By Anna C. Greene, PhD | NETRF Chief Scientific Officer
In May, I attended the 2026 Small Cell Lung Cancer Consortium hosted by the National Cancer Institute. During the meeting, I kept our NETRF community in mind: patients, families, clinicians, researchers, and donors, all working toward better answers for neuroendocrine cancers. Small cell lung cancer is its own disease, distinct from the neuroendocrine cancers many in our community know personally. But it is also a neuroendocrine cancer, and that connection makes it worth watching. Progress there can help all of us ask sharper questions, design better studies, and find better treatments for neuroendocrine cancers that start elsewhere in the body.
One of the biggest lessons from the meeting was that neuroendocrine cancer cells are not fixed. They can change their identity and behavior over time, and those changes may help them survive treatment.
A tumor can start out looking and behaving one way, then take on new features that make it less responsive to treatment. This may help explain a painful and familiar experience for patients: a treatment works for a while, and then it stops. In some cases, the cancer is not simply growing despite treatment. It is adapting to it.
This changes how we think about treatment resistance. We need to understand not only which treatment to use, but how the cancer is likely to respond, how it may change, and how we can stay a step ahead.
A second theme was that where cancer spreads may matter more than we once thought.

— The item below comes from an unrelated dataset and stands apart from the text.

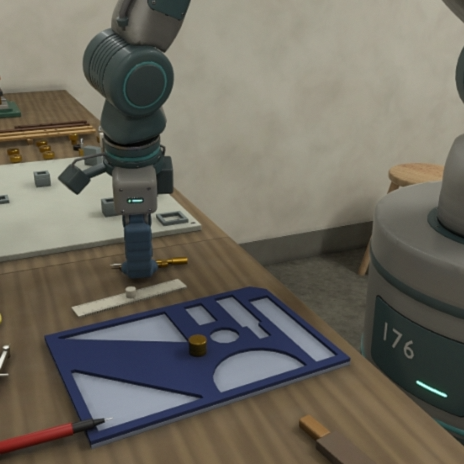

When cancer moves to the liver, brain, bone, or another organ, those sites are not just new addresses for the same disease. Each organ is its own environment. A tumor in the liver may face different pressures, interact with different neighboring cells, and respond to treatment differently than the same cancer growing elsewhere.
For neuroendocrine cancer research, this is a useful reminder to study tumors that have spread, not just the original tumor, and to build better tools for tracking how different sites of cancer in the same person behave over time. That matters most when biopsies are difficult, risky, or impractical to repeat.
A third theme, and one I found especially encouraging, was the immune system. Immunotherapy, a treatment that helps the immune system recognize and attack cancer, has been hard to apply to many neuroendocrine cancers. Researchers are now working to understand why some tumors stay hidden from the immune system, and whether certain treatments can make them visible.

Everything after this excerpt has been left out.